The Pubic and Commercial Services Union, which organises the majority of civil servants working for the DWP, obviously oppose the closures and have organised public meetings and briefed the Labour front-bench to oppose in Parliament. However, they also took the decision not to hold a national ballot to oppose the closures. Instead devolving such responsibility to individual branches or workplaces to submit bids for action.
So far only a handful of such requests have been made and only five workplaces balloted have reached the 50% threshold.
Of those only one is still taking action, Eastern Avenue JCP in Sheffield, a Jobcentre serving a particularly deprived area of the city. Workers at Eastern Avenue took 44 days of strike action (that is not a typo!) before returning to work together, their heads held high.
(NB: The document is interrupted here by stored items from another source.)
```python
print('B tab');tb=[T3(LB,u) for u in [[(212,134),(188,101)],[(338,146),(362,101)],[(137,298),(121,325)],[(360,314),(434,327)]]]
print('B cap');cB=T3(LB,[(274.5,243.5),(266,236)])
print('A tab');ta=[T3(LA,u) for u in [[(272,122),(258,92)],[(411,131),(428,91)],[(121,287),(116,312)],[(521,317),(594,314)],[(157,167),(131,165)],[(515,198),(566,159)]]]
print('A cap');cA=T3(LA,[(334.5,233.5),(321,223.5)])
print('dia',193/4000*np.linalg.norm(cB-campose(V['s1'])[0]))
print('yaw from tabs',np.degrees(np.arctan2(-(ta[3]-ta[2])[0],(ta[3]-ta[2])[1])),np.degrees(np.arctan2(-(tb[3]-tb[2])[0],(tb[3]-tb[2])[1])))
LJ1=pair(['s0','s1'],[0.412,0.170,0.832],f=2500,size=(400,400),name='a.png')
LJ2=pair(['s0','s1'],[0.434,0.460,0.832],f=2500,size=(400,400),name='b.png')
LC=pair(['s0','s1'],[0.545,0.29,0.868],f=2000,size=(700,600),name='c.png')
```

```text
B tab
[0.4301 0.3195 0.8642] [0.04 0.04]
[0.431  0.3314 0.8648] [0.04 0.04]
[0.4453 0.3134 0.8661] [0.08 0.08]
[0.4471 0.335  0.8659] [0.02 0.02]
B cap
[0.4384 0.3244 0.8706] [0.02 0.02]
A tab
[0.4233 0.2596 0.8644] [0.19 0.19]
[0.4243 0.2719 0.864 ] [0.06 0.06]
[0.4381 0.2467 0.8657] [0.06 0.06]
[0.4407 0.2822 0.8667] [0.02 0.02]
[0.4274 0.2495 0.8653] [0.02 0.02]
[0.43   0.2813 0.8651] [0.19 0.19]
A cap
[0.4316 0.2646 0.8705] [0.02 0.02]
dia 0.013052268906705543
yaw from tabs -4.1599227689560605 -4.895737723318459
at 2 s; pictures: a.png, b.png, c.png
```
The demands are simple: Their community needs this public service and they need these local jobs: Stop the closure.
The largest workplace voting to join the action is Plymouth Processing Centre, where more than 250 PCS members started their strike on the 6th of November.
The position of the Labour front-bench should be clear: These closures must be stopped and reversed. The chronic lack of staffing in the DWP needs to be addressed by the immediate acceptance of the PCS staffing claim. Plans need to be drawn up to completely replace the Tories inhumane, reckless and unsustainable welfare reform agenda which minimally should include an end to conditionality, a considerable uprating of the level of benefits.
Labour Party branches and MPs should take a leaf out of the book of Louise Haigh MP and Sheffield Heeley CLP, where Eastern Avenue JCP is located: pass motions in support of the strikes, attend the picket-lines, give money to the strike funds and put pressure on the government in Parliament.